Cendikiawan: Revisi SKB Dua Menteri
Thursday, Oct. 27, 2005 Posted: 4:03:23PM PST
Cendekiawan Muslim Muhammadiyah, Dr Moeslim Abdurahman menegaskan bahwa hasil revisi SKB dua menteri yang telah selesai dilakukan oleh Departemen Agama dan Departemen Dalam Negeri merupakan "bom waktu" kerukunan umat beragama di Indonesia. Aturan pemerintah itu dinilai sangat tidak sehat dan etatisme negara semakin kuat.
"Sekarang ini sudah bukan waktunya negara ikut campur dalam masalah kerukunan umat beragama. Jika bangsa ini ingin dewasa dan masyarakatnya benar-benar hidup secara harmonis tidak membedakan suku, agama, ras dan golongan, maka peran negara harus hilang dan tidak boleh lagi ikut campur dalam kehidupan sosial masyarakat dalam hal kerukunan. Terlalu jauh jika negara ikut campur persoalan itu, sebaiknya penyelenggara negara lebih fokus soal mengatasi kemiskinan dan penegakan hukum," ujar Moeslim di Jakarta, Rabu (26/10), Suara Pembaruan memberitakan.
Menurut dia, masyarakat hendaknya menolak revisi SKB yang telah dilakukan pemerintah karena persoalan kerukunan menjadi isu politik penyelenggara negara sehingga kerukunan ditengah masyarakat semakin semu dan tidak sehat.
"Bisa anda bayangkan, jika di Jawa orang di Indonesia bagian barat akan sulit mendirikan tempat ibadah, maka di Indonesia bagian timur akan membalasnya. Dengan demikian akan ada perang soal pendirian tempat ibadah ini antara masyarakat di Indonesia bagian barat dan Indonesia bagian timur. Ini yang saya takutkan karena persoalan ini kemudian akan menjadi kerawanan sosial dan menimbulkan perpecahan antara warga bangsa," ujar Moeslim.

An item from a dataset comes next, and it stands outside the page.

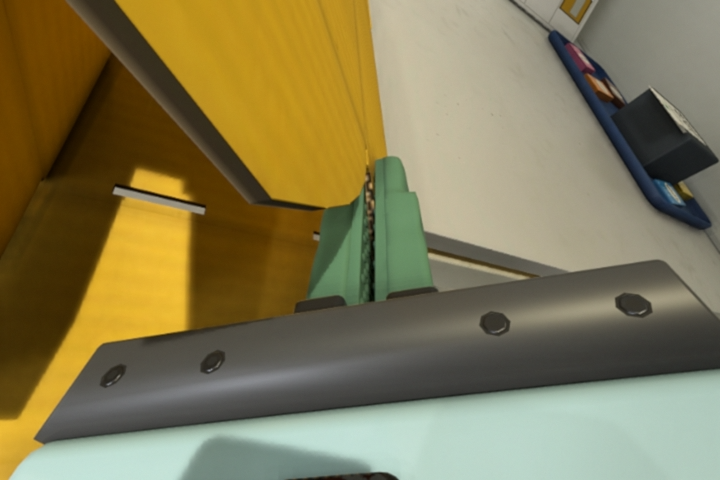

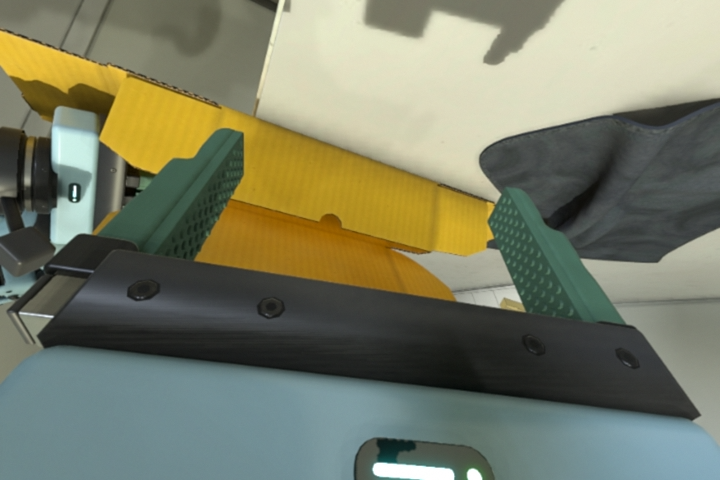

Dikatakan, soal pendirian tempat ibadah sudah waktunya pemerintah menyerahkan persoalan itu langsung kepada pemerintah daerah. Lebih tepat jika pendirian tempat ibadah dikaitkan dengan penataan kota atau wilayah setempat. Dengan demikian konsep kota dan tempat ibadah menjadi satu bagian tidak terpisahkan. Walikota atau pemerintah daerah tingkat I dan II yang mengetahui betul demografi wilayahnya yang berhak memutuskan tempat ibadah perlu atau tidak.
Sementara itu, Wakil Sekretaris Ketua Umum PGI, Weinata Sairin menilai revisi SKB sama sekali tidak memuaskan dan tetap akan menimbulkan konflik horisontal di lapangan karena akar persoalan yang ingin diciptakan dibalik ketetapan pemerintah itu tetap menimbulkan perbedaan penafsiran serta lebih menguntungkan agama tertentu sehingga prinsip keadilan dan kesetaraan tidak tercipta.
"Karena itu saya minta agar sebelum ketentuan pemerintah itu diterapkan maka perlu dilakukan sounding dengan tokoh-tokoh agama atau organisasi keagamaan lainya. Tanpa ada keterbukaan antara pemerintah dengan organisasi keagamaan lainya maka cita-cita untuk menciptakan kerukunan tetap akan jauh panggang dari api," ujar Weinta.
Sementara itu Direktur Jenderal (Dirjen) Kesatuan Bangsa dan Politik Departemen Dalam Negeri (Depdagri), Sudarsono Hardjosoekarto, kepada wartawan di Depdagri Jakarta, Selasa (25/10), mendesak bupati dan wali kota wajib menyelesaikan semua permasalahan terkait dengan kehidupan umat beragama di wilayahnya, termasuk dalam hal penutupan rumah ibadah. Bupati dan wali kota juga harus melaporkan kepada gubernur terkait dengan perkembangan kerukunan antar umat beragama di wilayahnya sekali dalam enam bulan. Selanjutnya gubernur menyampaikan laporan itu kepada Menteri Dalam Negeri (Mendagri) dan Menteri Agama dengan tembusan kepada Menteri Koordinator Politik Hukum dan Keamanan dan Menteri Koordinator Kesejahteraan Rakyat.